Young Dark Emu is a junior version of Pascoe’s Dark Emu, which has collected a litany of awards and accolades. It’s perfectly pitched to a younger audience, balancing authentic story telling with age-appropriate concepts and language, whilst never becoming patronising. Moreover, its a gorgeous book; the illustrations and the graphic design make it a delight to hold and to read.

What shines through these pages strongest of all is hope; hope for a more equitable and accurate understanding of our heritage. As Pascoe has said about the success of Dark Emu: “It just goes to show that Australia is changing its mind about its own history — there’s a conversation going on, and ­people are using the book to open that conversation.”

Let the conversation be a long and honest one, grounded in truth.

 

I received Young Dark Emu from the fabulous Magabala Books in exchange for an honest review.

 

This is a site about books and about tea, and how we should read more books and drink more tea.
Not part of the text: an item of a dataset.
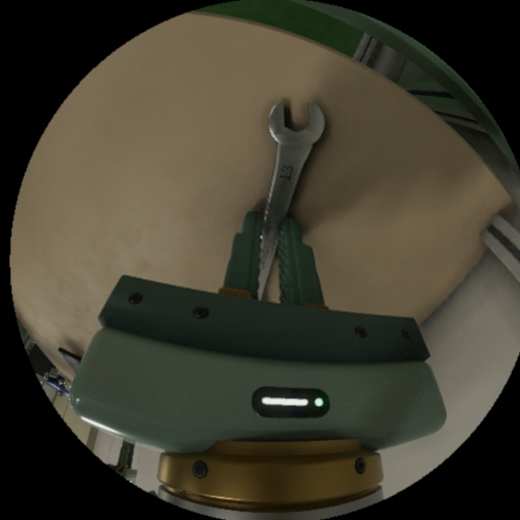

Sometimes, it's hard to know what books to read and what tea to drink. This is where I can help out.

5 Comments

  1. So sorry I’m only commenting on this now. I’m just cleaning up my blog inbox and am finding such a backlog of posts to read and comment on. I won’t get to them all but I had to come and say thanks for writing this one. I’m guessing it’s probably not worth reading if I’ve read Dark emu? Or, is it?

    BTW Have you read or heard Stan Grant on changing the date? He has a slightly different perspective.

    • I know where you’re at with comments! I would say stick with Dark Emu, although worth flicking through the junior version for the beautiful pictures. I haven’t heard Stan Grant’s position; I’ll seek it out. Thanks!

  2. I’ve got Dark Emu on my wishlist and reading your review of the young people’s version makes me want to read it even more. Once I push a few more off my 145-strong pile of books to read!

    My awareness of Australia as a kid was cartoon-like: cricket, convicts and cheekiness. The only Australian ‘history’ I learnt at school was in Geography, when we learnt about the import of merino sheep and their importance in establishing Australia’s livestock farming. I’ve been trying to improve my knowledge, but I still had no idea about the agrarian sophistication of Aboriginal society.

    • Hey Jan. To be honest, it doesn’t sound like your education was any less reductive than mine (other than we got to go on some excursions to historical places of interest in Sydney). I’m only now, as are many Australians, gaining better knowledge about what Indigenous culture can teach us. It’s a nascent field, but an exciting and interesting one (particularly in relation to climate change). And if it helps, the junior version will take you about 20 minutes to read; it’s terrific for an overview. While you track that down, Bruce Pascoe has a 10 minute TED talk that gives some an excellent overview and insights.